One of the major annoyances when working with impy interactively, is that one cannot create several instances of most models without spawning processes. My plan for impy is to make it part of the API that a model is always started in a separate process. This solves a lot of issues.

Here, creating a model spawns a new process, and the user never notices. It is an implementation detail. Finally, the model acts like a normal Python class.

m1 = EposLHC()  # starts process 1 which initializes an independent instance of EposLHC
m2 = EposLHC()  # starts process 2 which initializes another independent instance
for event in m1(kin1, 10):
   ...
for event in m2(kin2, 10):
   ...

MCRun.__call__ communicates with the process and runs the event generation in the other process.

A caveat of this approach is that there are overheads in process communication which may slow impy down, and we want to avoid that (speed is something we care about). I assume that basic interprocess process communication (sending input data to the other process, waiting for its output) has a negligible impact for most models, but I have to see. For SIBYLL, which is incredibly fast, it may be noticable.

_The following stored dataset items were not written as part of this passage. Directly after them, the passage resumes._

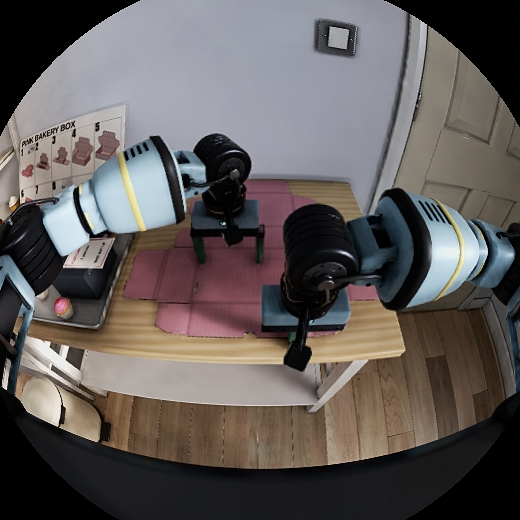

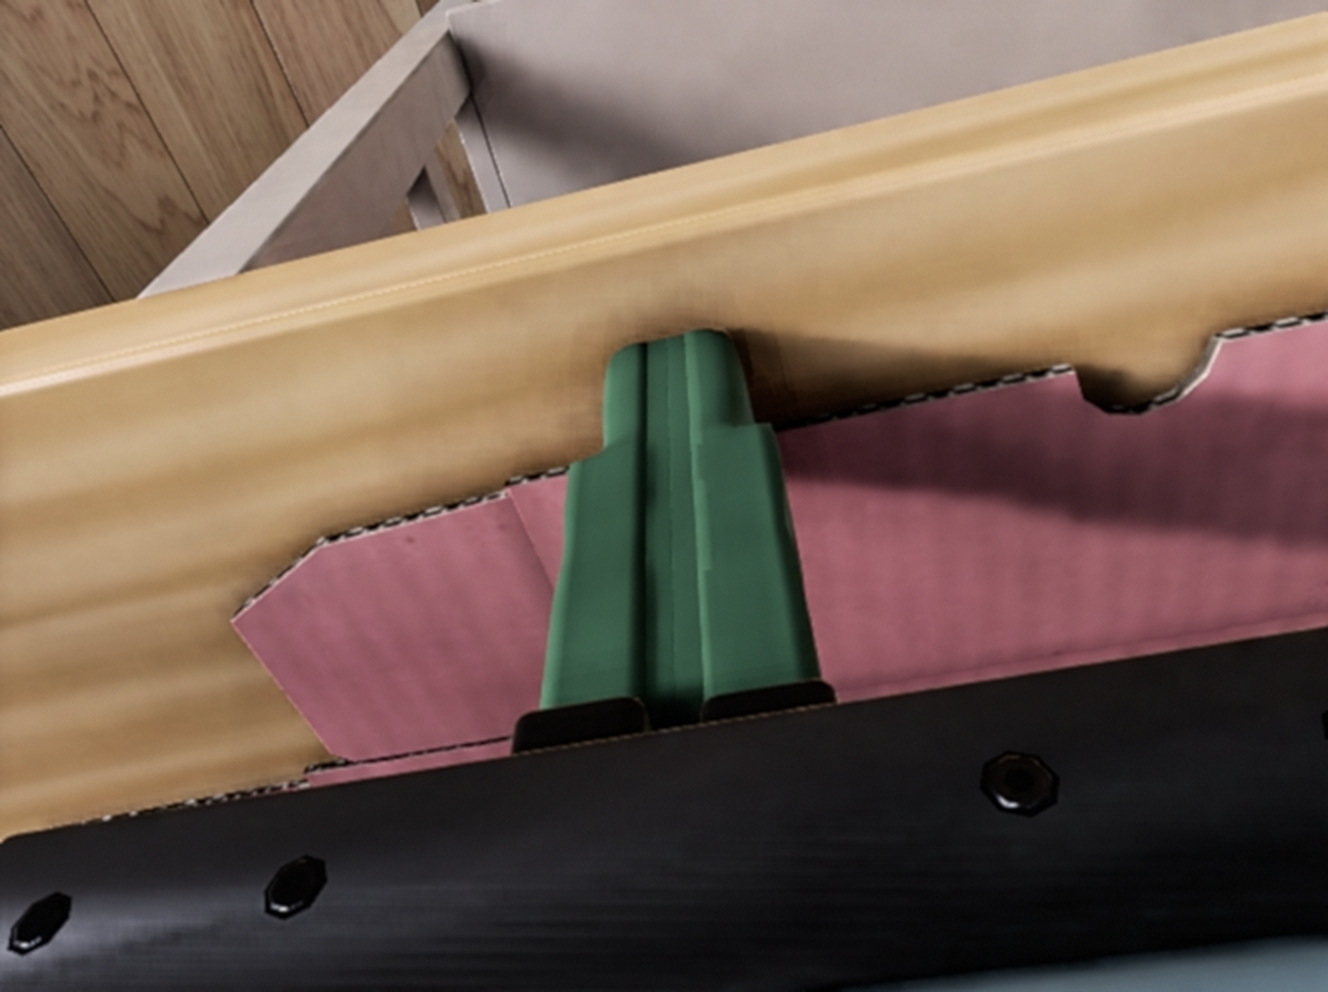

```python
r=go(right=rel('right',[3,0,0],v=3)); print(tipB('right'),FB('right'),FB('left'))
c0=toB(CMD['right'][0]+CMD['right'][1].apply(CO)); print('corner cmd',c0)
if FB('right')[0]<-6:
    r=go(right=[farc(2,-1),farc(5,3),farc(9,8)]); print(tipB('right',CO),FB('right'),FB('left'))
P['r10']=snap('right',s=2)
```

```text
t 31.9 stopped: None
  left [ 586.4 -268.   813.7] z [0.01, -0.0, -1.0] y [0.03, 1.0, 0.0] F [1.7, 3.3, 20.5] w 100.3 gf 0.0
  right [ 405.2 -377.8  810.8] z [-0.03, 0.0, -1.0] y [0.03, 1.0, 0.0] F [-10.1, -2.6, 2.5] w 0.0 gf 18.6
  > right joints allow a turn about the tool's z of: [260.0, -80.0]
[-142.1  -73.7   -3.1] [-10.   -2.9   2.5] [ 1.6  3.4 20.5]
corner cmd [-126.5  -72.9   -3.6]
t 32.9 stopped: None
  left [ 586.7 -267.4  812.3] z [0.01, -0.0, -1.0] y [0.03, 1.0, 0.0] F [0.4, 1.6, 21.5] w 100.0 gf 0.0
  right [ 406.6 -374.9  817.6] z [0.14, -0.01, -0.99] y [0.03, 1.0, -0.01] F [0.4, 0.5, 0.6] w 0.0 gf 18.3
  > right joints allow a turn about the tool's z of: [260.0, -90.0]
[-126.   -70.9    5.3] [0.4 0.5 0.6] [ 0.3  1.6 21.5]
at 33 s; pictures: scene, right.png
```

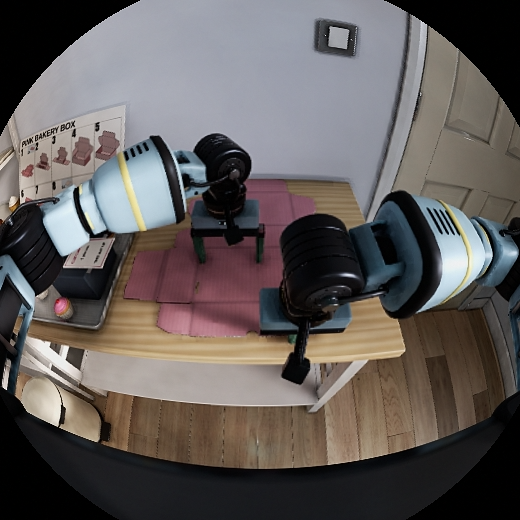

The main overhead of pickling and unpickling an event object can be avoided by using shared memory. Shared memory allows two processes to read/write to the same section of memory, so that data can be transferred without any overhead.

Implementing this requires some changes to EventData, which will be allocated in shared memory, and the models, because they need to write to EventData allocated in Python instead of their own Fortran buffers wrapped by MCEvent. Most models call a Fortran routine anyway to copy data from their internal buffers into a HepEvt like buffer. This should be replaced by new routines that copy the data into the EventData object instead. This can probably be implemented with Numba, if the original buffers are readable from Python, requiring no new Fortran code.

Since we run the models in another process, we may even be able to solve the issue that most models produce way too much output, since we should be able to redirect stdout of the other process into some buffers that we control from the main thread.